These are the key concepts you need to understand to accurately answer the question.

Equilibrium
Equilibrium in chemical reactions occurs when the rates of the forward and reverse reactions become equal. At this point, the concentrations of reactants and products remain constant over time, even though the reactions continue to occur.
One crucial point to understand is that equilibrium is dynamic. This means molecules are constantly reacting with each other, but there's no net change in concentration. Imagine it like a see-saw that balances perfectly: both sides are active, but they're in harmony.
Equilibrium requires a closed system where no substances are added or removed, and the same number of molecules switch back and forth between reactants and products.
In the case of the given reaction, the equilibrium is maintained by the continuous conversion between sulfur trioxide (\(\mathrm{SO}_3\)) and the products sulfur dioxide (\(\mathrm{SO}_2\)) and oxygen (\(\mathrm{O_2}\)).
  • If you make a change to the system, such as altering the concentration or pressure, you disturb this balance.
  • The system will then try to find a new state of balance, highlighting the essence of Le Chatelier's Principle.
Partial Pressure
Partial pressure refers to the pressure exerted by a single component of a gas mixture. When gases mix, each exerts its own pressure independent of the others.
This concept is vital in understanding how gases behave in reactions and at equilibrium.
In the dissociation reaction of sulfur trioxide, the partial pressures of \(\mathrm{SO}_3\), \(\mathrm{SO}_2\), and \(\mathrm{O}_2\) matter because they help determine the position of equilibrium.
The total pressure of the system is the sum of the partial pressures of these gases.
  • However, if you add an inert gas like helium at constant volume and temperature, it increases the total pressure but doesn't change the partial pressures of the reacting gases.
  • This unique behavior occurs because inert gases do not react with the system, so they do not affect the equilibrium position.
The result?
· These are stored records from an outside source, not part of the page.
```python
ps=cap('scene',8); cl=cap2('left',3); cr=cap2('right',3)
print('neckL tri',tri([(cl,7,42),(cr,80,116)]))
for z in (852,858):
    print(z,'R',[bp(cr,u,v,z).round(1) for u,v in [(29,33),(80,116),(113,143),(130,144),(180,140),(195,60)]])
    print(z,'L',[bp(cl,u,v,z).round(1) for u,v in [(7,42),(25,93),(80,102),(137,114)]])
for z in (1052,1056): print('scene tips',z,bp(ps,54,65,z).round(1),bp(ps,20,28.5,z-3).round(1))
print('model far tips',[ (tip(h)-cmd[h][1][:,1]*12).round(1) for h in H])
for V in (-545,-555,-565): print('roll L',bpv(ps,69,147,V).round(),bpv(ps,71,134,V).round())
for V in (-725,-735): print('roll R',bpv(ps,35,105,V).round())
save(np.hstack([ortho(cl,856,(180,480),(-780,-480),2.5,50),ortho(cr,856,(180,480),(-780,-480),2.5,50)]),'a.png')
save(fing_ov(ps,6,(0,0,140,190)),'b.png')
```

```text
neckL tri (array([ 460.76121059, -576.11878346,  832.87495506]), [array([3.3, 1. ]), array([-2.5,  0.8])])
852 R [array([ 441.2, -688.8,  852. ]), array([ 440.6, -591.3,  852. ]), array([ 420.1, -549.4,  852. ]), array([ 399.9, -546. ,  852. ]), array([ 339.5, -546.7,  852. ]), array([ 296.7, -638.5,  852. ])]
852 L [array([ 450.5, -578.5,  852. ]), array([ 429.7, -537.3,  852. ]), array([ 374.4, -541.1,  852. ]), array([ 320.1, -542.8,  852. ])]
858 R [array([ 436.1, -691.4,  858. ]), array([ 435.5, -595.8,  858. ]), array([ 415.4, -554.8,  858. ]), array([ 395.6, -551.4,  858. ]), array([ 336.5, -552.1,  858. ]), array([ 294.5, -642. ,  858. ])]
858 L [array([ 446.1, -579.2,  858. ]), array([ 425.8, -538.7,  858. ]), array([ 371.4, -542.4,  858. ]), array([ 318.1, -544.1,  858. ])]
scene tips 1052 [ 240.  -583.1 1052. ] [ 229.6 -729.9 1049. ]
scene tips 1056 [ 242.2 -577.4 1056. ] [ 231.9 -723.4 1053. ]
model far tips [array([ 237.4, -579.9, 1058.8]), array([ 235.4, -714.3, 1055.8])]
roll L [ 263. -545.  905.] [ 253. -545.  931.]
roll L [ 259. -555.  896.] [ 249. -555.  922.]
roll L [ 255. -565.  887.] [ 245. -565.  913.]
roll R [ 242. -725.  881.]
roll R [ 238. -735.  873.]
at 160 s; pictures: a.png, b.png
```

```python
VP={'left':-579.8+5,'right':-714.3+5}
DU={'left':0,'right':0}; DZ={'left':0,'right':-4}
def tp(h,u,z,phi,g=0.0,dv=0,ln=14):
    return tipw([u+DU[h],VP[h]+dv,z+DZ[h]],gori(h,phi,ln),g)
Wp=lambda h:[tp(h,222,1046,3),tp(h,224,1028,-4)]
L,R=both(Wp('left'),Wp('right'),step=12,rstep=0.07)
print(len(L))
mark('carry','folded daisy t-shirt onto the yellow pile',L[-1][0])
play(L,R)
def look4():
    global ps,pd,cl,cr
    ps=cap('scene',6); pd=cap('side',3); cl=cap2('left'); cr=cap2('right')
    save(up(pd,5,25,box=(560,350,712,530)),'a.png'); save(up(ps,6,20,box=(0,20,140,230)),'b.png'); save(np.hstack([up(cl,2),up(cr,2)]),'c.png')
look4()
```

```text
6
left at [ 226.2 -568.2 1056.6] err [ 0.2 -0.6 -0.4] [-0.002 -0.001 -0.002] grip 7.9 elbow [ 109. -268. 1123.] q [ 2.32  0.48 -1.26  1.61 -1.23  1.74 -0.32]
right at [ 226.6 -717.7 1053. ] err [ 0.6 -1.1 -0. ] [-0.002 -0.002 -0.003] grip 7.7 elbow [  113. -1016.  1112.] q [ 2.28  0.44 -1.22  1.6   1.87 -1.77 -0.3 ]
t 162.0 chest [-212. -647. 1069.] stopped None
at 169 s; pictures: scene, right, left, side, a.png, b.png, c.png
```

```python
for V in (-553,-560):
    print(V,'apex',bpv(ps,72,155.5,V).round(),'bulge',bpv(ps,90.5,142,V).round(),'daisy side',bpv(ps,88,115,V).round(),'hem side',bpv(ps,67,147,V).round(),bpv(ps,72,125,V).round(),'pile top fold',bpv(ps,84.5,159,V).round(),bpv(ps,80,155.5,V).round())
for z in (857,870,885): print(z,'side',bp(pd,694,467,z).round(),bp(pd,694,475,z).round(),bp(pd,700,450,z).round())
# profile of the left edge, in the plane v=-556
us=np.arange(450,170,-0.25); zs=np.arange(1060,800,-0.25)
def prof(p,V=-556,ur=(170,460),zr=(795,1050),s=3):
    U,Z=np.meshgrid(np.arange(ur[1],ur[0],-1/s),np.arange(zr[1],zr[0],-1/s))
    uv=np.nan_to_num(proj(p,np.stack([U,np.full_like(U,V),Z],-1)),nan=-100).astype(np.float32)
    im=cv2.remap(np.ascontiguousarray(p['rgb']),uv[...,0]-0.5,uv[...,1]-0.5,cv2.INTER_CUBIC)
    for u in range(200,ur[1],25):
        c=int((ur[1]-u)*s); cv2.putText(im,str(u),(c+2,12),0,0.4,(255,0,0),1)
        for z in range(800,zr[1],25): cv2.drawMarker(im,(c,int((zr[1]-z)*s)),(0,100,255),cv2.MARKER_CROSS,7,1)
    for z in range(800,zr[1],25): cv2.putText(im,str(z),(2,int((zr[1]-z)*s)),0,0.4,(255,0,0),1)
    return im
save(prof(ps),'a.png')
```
The balance within the reaction remains stable, illustrating how partial pressures are crucial for maintaining equilibrium.
Inert Gas Effect
The inert gas effect is an interesting phenomenon observed in chemical equilibria. An inert gas, such as helium, does not react with the chemical substances in a reaction.
Adding an inert gas to a system at equilibrium increases the total pressure, but has no effect on the equilibrium position if the reaction volume remains constant.
This might seem counterintuitive at first, especially when we think of scenarios involving pressure changes.
  • Adding an inert gas does not change the concentration of the gases involved in the reaction, because it neither forms products nor consumes reactants.
  • As a result, the partial pressures of the reacting species remain unchanged, meaning the equilibrium position is not altered.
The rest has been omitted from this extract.